Commercial Division Blog

Posted: November 12, 2017 / Categories Commercial, Jurisdiction, Forum Non Conveniens

Court Decides Forum Non Conveniens Motion Without Deciding Personal Jurisdiction Issues

On October 30, 2017, Justice Friedman of the New York County Commercial Division issued a decision in Estate of Kainer v. UBS AG, a Swiss Corp., 2017 NY Slip Op. 32316(U), deciding a forum non conveniens motion without first determining whether the court had jurisdiction over the moving defendant, explaining:

As a threshold matter, the parties dispute whether this court must determine the claims of lack of personal jurisdiction, asserted by defendants UBS AG, the Foundation, and Kircher, before the court entertains these defendants' motion to dismiss on the ground of forum non conveniens. In Sinochem International Co. Ltd. v. Malaysia International Shipping Corp, . . . the Supreme Court held that a court is not required to determine whether it has personal jurisdiction over the defendant before dismissing an action based on the common law forum non conveniens doctrine, The Court reasoned that because a forum non conveniens dismissal is not a dismissal on the merits, a court may choose among threshold non-merits grounds for dismissal. The Court further held, however, that judicial economy and the consideration ordinarily accorded the plaintiff's choice of forum favor the court's determination of the jurisdictional issue first, if the determination can readily be made and will involve no arduous inquiry. In contrast, where personal jurisdiction is difficult to determine, and forum non conveniens considerations weigh heavily in favor of dismissal, the court properly takes the less burdensome course and may dismiss the action without a prior jurisdictional determination.

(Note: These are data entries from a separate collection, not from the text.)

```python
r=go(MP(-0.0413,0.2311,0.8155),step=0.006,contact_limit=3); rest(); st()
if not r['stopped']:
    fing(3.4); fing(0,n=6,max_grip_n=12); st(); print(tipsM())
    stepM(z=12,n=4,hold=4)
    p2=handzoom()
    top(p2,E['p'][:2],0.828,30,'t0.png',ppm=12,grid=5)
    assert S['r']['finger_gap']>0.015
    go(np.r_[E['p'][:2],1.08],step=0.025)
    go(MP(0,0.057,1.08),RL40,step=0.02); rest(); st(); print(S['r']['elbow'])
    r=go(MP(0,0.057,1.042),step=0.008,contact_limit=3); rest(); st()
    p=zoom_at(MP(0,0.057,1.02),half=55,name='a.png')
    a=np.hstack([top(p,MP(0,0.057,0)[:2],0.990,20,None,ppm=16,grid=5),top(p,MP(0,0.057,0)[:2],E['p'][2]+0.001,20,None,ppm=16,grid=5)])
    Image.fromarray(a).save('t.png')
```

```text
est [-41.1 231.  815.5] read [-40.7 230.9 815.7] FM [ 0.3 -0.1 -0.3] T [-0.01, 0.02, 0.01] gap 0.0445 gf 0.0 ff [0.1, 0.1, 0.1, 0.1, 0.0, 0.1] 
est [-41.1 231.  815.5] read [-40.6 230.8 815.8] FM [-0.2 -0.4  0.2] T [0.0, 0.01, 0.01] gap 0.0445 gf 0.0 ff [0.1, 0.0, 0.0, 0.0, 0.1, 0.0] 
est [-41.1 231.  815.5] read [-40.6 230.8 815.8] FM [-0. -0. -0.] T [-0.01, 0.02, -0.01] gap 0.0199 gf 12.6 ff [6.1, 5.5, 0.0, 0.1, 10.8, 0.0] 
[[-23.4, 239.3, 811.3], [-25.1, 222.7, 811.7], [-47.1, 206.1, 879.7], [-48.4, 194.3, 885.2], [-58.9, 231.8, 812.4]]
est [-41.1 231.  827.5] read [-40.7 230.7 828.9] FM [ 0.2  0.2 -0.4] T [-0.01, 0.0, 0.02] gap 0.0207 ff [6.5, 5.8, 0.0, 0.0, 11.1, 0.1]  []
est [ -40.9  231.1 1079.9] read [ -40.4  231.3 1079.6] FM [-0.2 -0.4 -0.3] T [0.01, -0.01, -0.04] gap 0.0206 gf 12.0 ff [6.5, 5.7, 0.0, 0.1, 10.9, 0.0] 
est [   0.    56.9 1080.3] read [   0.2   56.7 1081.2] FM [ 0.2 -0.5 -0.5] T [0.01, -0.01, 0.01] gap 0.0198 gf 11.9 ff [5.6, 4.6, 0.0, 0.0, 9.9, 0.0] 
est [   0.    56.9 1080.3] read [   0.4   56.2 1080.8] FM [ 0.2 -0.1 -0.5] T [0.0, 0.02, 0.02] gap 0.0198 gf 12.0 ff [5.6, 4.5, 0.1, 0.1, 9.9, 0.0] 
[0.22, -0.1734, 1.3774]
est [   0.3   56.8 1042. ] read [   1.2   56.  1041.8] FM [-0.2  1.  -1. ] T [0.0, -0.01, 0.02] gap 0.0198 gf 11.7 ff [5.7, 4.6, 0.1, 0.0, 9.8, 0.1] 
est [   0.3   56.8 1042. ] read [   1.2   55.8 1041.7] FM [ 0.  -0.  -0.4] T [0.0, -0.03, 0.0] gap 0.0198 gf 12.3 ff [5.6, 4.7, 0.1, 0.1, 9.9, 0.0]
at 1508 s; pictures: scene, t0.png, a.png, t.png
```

In New York, there are two long-standing, conflicting lines of authority on this threshold issue, The first holds that the court must address the jurisdictional issue before deciding whether dismissal is warranted based on the forum non conveniens doctrine because, if a court lacks jurisdiction over a defendant, it is without power to issue a binding forum non conveniens ruling as to that defendant. The second holds that a court presuming, without deciding jurisdiction, may address the issue of whether the action should be dismissed on the forum non conveniens ground.

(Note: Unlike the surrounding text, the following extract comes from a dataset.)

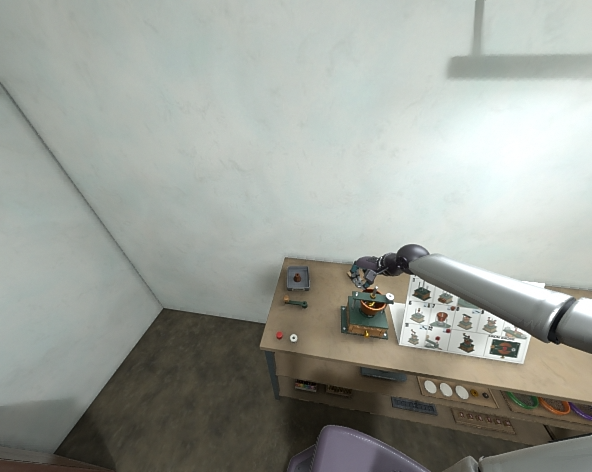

Although the weight of appellate authority in this Department requires a court to address jurisdictional issues before undertaking a forum non conveniens analysis, the Appellate Division decisions do not discuss the reasoning of Sinochem and do not discuss the conflicting lines of authority. Based on a close reading of the cases, this court finds that the lines of authority do not appear to be reconcilable based on factual differences. The Court of Appeals has not addressed the issue, although dictum in a pre-Sinochem decision stated that the doctrine of forum non conveniens is inapplicable unless personal jurisdiction has been obtained. Absent binding authority to the contrary, the court follows the second line of cases and Sinochem, which the court finds to be
more persuasive.

(Internal quotations and citations omitted). The court went on to grant the motion to dismiss based on forum non conveniens.